In his column today, Michael Gerson discusses the relationship between Catholic Republicans, the Roman Catholic Church, and the Tea Party.  I think he provides a decent summary of Catholic social teaching.  He also makes the following observation:

Catholic social teaching is simply not libertarian. Neither, of course, are most conservatives. But where Republicans veer toward libertarianism, they will run smack into the bishops.

The context for this statement is Gerson’s reflection on the role and influence of the Tea Party in and on Republican officeholders.  His operative assumption seems to be that the Tea Party is basically or essentially libertarian.  I’m not sure that I agree with that.

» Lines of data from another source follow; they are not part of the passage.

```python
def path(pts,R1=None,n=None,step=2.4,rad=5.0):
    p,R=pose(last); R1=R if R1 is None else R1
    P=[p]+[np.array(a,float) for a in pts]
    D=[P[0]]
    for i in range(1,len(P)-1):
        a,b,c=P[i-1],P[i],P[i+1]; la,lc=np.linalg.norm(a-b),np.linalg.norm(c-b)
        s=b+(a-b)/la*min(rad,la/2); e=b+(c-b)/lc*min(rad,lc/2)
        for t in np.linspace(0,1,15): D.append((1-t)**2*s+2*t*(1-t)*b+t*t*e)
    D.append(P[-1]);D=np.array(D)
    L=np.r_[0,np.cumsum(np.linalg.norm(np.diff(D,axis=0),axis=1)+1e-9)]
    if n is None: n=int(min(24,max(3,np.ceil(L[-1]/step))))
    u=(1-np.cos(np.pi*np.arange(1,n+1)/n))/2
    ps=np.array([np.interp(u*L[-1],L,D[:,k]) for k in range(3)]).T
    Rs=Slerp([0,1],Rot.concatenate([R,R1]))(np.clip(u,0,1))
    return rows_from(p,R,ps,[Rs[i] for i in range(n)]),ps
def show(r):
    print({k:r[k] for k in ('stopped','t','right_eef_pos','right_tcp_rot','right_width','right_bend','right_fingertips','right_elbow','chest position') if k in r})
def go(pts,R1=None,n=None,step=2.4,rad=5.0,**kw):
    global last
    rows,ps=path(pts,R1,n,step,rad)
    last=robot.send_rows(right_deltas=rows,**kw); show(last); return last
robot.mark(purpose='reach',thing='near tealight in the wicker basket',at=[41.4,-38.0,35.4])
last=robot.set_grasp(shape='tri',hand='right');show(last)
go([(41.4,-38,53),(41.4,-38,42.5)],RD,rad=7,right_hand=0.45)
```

But I do mostly agree with this:

The Catholic tradition asserts the necessity of limited government. The establishment of justice and acts of compassion should be done at the lowest, most human levels of society, instead of by distant, centralized bureaus - a perspective fully consistent with the designs of America’s founders. But gaps in the justice and compassion of a society require government intervention to secure the common good, which is not common until it includes the poor, the immigrant, the sick, the disabled, the unborn. Catholic teaching elevates the primary importance of families, charities and strong communities - while rejecting the simplistic notion that such institutions render government unnecessary. In determining the proper balance between civil society and government, there is much room for political debate. But the search for that balance is a source of sanity in our political life, involving the rejection of both collectivist and libertarian utopias.

Let me repeat one of his statements: “In determining the proper balance between civil society and government, there is much room for political debate.”  Is there any debate about that in the Tea Party?  (As it’s a fractious, though civil, group, I assume there is. But it’s hardly monolithically libertarian.)

In the end, I find myself unpersuaded by Gerson’s picture of Catholic Republicans caught between the bishops and the Tea Party.

But there will probably come a point when red lines get crossed and Catholic and other religious leaders declare: Contempt for immigrants, even illegal immigrants, is not a moral option. Or, cutting AIDS and malaria funding violates pro-life principles. Or, health-care repeal without a serious alternative is not responsible.

He may be right about the social witness of the bishops, but to attribute contempt for immigrants and advocacy of “health-care repeal without a serious alternative” to the run-of-the-mill Tea Partier strikes me as a caricature.

Am I wrong about Gerson?  Wrong about the Tea Party?